The policies Macron announced on Monday – an increase in the minimum wage, a reduction in the overtime tax, an encouragement for employers to pay workers a Christmas bonus, scrapping an increase in the tax on pensioners – were mainly about putting money in ordinary people’s pockets.

According to France’s public accounts minister, this package will cost around €10bn (£9bn), or around half of one per cent of GDP. That’s not negligible, especially considering the government was hoping to see its budget deficit decline from 2.8 per cent of GDP next year to 2.2 per cent in 2020 and the eurozone’s rules define a 3 per cent deficit ceiling.

While Macron’s package has been interpreted in some quarters as a “turn to the left”, his refusal to reinstate the wealth tax on those with total assets of more than €1.3m, which he scrapped last year, shows there are limits to how far he is prepared to redistribute.
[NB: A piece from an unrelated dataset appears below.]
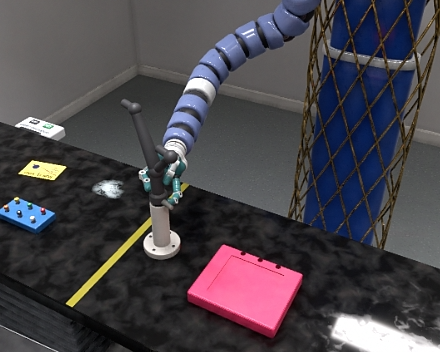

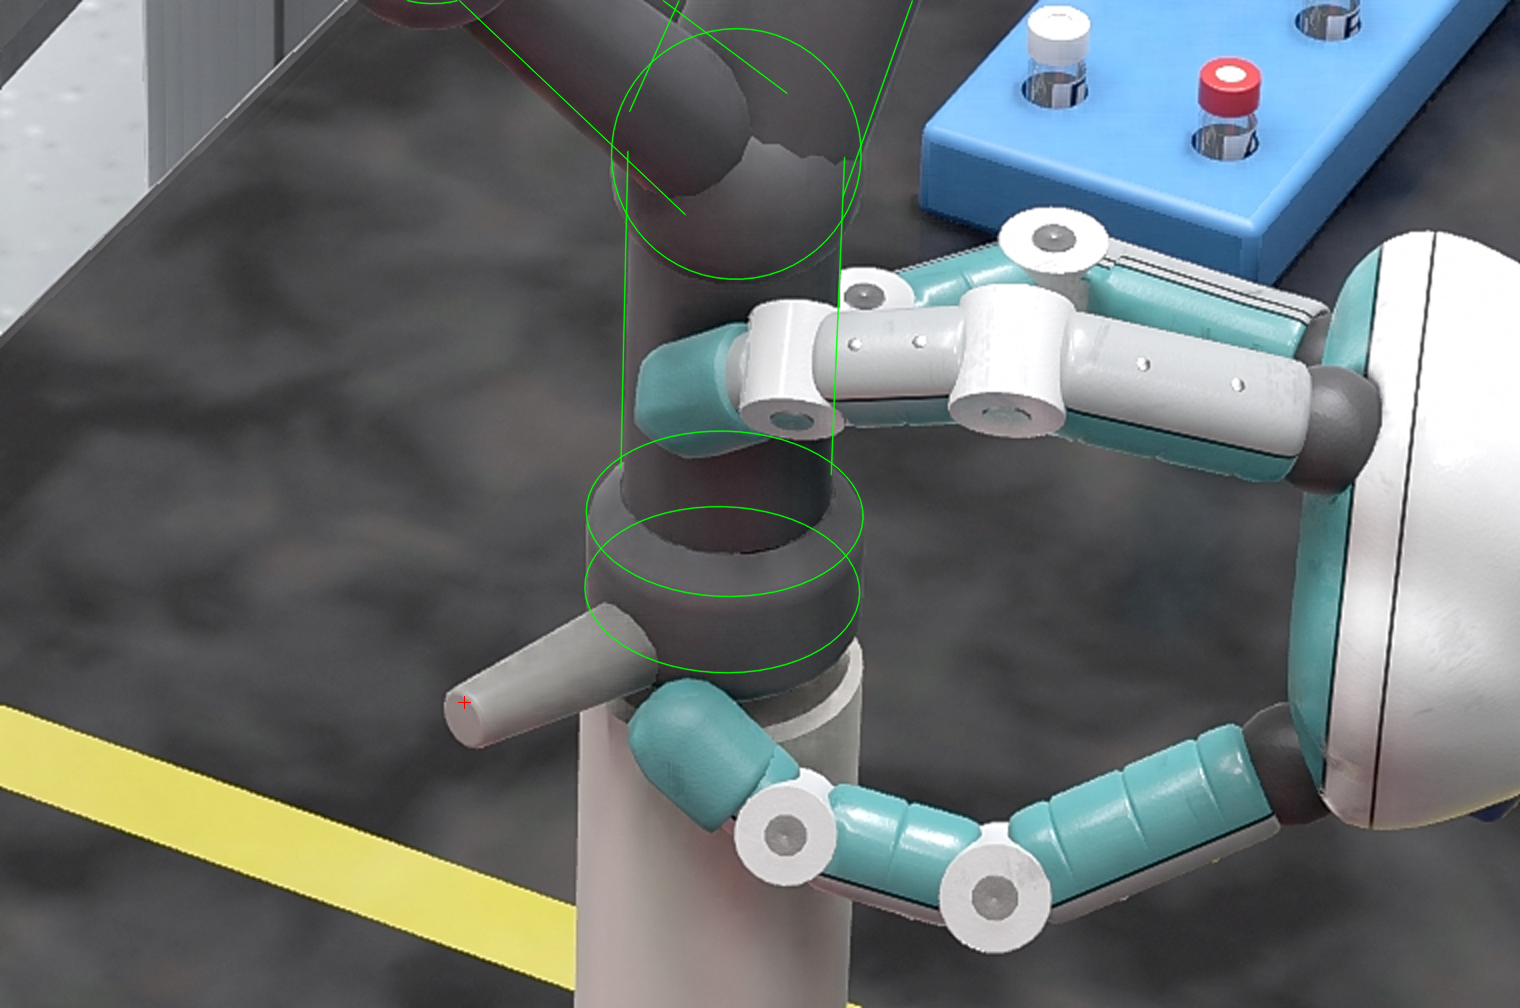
He may, ultimately, need to capitulate on that too, just as he has on the new diesel tax, which sparked the recent protests.
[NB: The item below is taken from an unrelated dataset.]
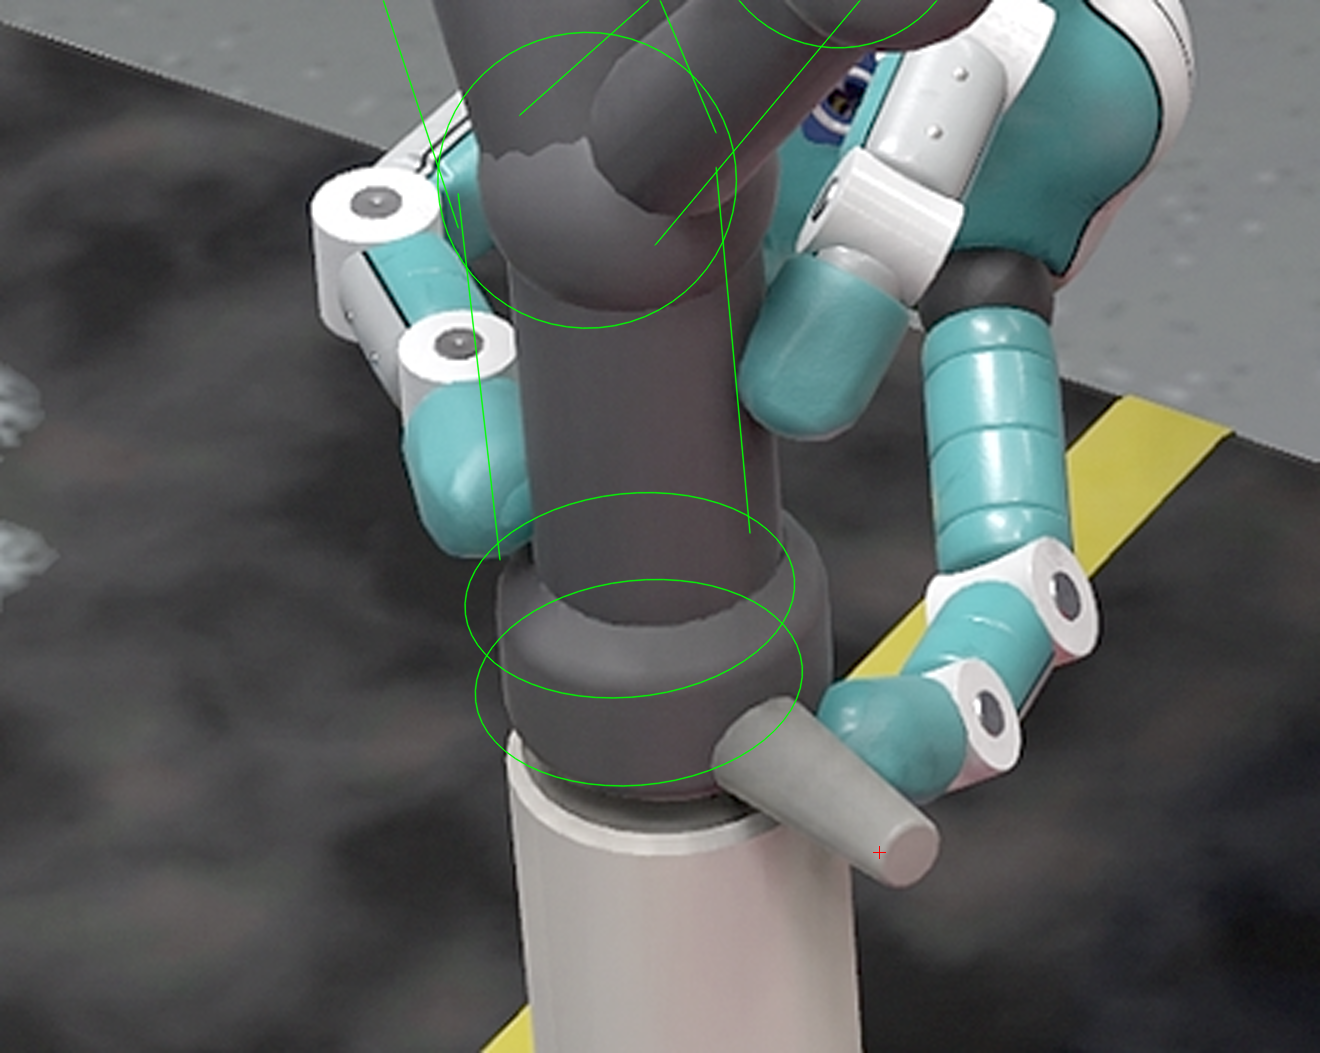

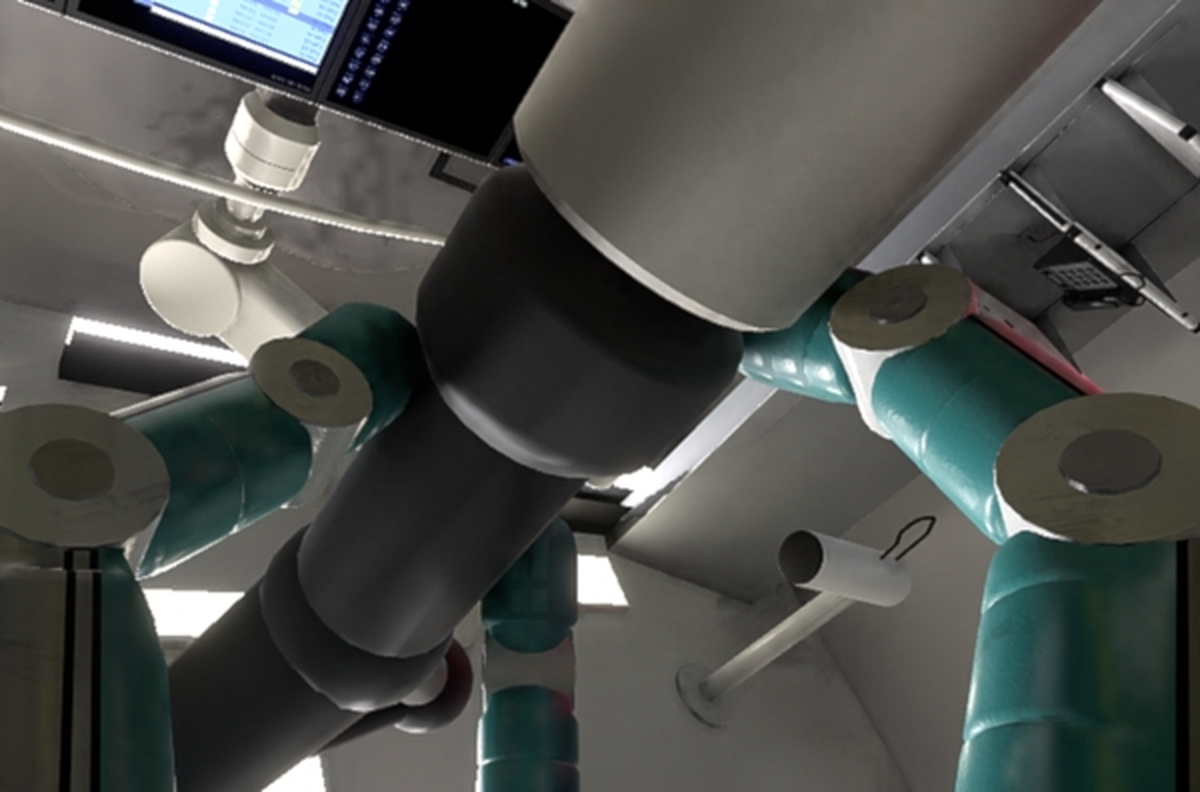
The president suggested the unrest has stemmed from “40 years of malaise”. That could be interpreted as an attempt to spread the blame after 19 months in office characterised by unforced errors, but there is something in this diagnosis.

While there are those like Marine Le Pen who ascribe the sense of dissatisfaction in France primarily to immigration, a glance at the demands of the (admittedly diverse) gilets jaunes suggests a dominant economic element.

In the wake of the destruction left by the Second World War, France basked in the “trente glorieuses” – thirty years of rapid economic growth and rising living standards for most.

Since the 1980s the rate of both overall GDP per capita growth and productivity growth in France has slowed. It seems to have shifted down again in the wake of the financial crisis a decade ago.

What’s ominous for Macron is that this seems to be part of a global trend of slowing economic growth, suggesting it will not easily be turned around by policies in one country.

Defeatism is usually poor counsel and so it remains today. There surely remains potential not just for France, but for all nations, to increase national productivity growth through investments in infrastructure, research and skills. Living standards can be improved not just through redistribution but through a new generation of low-carbon technologies, through institutions that foster a greater sense of economic security, and through governance innovations that enable people and communities to take more control of their lives.

Yet the transition out of malaise is unlikely to be smooth. And if the economic pie is not growing as fast as it was, arguments and tensions about its division are likely to become more intense. Perhaps in this respect, as it was in 1789, France is in the revolutionary vanguard of nations once again.